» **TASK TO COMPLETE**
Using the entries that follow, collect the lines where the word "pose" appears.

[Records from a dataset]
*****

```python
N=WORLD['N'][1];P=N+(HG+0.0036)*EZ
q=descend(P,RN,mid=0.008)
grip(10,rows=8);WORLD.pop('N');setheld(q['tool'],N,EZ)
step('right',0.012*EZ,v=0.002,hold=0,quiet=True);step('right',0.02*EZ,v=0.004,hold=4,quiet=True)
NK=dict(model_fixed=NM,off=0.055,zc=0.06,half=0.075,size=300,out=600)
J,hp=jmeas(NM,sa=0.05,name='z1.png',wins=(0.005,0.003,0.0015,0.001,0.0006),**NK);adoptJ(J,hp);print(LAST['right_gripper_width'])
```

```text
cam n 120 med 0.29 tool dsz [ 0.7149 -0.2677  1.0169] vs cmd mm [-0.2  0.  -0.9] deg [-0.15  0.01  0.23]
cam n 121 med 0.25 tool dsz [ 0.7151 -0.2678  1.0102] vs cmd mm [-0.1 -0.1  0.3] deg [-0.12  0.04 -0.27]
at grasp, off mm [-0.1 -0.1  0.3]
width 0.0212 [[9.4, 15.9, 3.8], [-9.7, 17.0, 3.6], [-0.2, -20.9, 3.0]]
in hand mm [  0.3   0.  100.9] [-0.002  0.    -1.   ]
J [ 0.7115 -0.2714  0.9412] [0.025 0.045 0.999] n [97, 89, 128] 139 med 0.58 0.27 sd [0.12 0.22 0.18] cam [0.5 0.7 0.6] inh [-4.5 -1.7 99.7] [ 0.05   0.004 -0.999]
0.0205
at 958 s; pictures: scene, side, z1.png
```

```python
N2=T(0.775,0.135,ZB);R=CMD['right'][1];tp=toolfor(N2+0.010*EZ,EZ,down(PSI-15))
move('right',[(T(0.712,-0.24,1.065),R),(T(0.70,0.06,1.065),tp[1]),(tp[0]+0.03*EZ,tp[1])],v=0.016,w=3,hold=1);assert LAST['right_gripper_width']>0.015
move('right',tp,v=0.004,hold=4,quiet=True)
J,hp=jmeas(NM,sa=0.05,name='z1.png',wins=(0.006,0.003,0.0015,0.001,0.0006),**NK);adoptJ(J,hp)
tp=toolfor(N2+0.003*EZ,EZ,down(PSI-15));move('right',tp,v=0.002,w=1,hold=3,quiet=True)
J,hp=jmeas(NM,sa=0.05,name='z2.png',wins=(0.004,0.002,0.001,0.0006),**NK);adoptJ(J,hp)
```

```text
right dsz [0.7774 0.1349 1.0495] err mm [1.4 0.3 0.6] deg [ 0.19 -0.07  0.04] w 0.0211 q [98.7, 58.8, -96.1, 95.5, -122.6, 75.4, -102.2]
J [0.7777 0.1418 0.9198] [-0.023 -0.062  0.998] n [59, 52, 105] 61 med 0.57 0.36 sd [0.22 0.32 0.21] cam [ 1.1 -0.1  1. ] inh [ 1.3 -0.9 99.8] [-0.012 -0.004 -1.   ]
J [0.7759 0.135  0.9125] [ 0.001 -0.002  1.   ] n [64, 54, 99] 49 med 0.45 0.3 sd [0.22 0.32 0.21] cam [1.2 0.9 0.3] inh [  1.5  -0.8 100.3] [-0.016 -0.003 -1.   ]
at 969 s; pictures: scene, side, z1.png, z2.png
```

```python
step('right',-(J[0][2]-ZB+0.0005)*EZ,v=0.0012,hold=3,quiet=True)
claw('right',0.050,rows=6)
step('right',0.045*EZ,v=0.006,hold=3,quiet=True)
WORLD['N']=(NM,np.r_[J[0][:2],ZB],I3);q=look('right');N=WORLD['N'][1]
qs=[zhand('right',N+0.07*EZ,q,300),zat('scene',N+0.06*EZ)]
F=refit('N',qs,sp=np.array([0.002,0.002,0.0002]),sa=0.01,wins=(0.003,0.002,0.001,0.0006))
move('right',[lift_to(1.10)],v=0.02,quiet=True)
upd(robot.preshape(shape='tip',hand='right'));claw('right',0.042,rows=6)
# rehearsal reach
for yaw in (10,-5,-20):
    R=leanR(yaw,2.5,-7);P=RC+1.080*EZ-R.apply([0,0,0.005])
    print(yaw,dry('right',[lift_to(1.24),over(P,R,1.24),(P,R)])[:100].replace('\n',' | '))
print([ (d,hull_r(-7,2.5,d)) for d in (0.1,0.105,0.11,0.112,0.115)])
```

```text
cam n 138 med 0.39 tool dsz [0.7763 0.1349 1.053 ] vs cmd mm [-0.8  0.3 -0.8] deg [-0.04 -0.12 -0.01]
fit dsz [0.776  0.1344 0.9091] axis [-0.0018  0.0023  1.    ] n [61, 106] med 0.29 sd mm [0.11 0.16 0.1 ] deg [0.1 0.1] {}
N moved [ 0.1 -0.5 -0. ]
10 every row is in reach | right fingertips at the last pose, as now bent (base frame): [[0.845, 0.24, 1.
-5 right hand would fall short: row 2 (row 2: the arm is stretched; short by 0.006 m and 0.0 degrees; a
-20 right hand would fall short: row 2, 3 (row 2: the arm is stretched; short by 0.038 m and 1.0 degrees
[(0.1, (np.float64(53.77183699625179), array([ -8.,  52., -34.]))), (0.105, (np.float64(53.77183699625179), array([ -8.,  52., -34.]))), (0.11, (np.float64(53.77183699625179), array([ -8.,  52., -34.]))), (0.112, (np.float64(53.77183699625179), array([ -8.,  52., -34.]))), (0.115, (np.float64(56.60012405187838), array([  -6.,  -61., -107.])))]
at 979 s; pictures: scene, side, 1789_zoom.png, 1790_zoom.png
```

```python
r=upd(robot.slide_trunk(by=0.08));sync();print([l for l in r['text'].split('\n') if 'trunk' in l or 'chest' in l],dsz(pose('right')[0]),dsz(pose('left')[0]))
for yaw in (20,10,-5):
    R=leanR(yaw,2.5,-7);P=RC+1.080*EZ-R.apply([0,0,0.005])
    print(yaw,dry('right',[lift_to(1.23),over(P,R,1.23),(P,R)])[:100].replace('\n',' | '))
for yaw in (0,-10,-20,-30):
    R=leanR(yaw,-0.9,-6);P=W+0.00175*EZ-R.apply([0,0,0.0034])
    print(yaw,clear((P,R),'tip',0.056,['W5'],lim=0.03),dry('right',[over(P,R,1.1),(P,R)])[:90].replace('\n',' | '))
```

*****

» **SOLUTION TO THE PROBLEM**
10 every row is in reach | right fingertips at the last pose, as now bent (base frame): [[0.845, 0.24, 1.
r=upd(robot.slide_trunk(by=0.08));sync();print([l for l in r['text'].split('\n') if 'trunk' in l or 'chest' in l],dsz(pose('right')[0]),dsz(pose('left')[0]))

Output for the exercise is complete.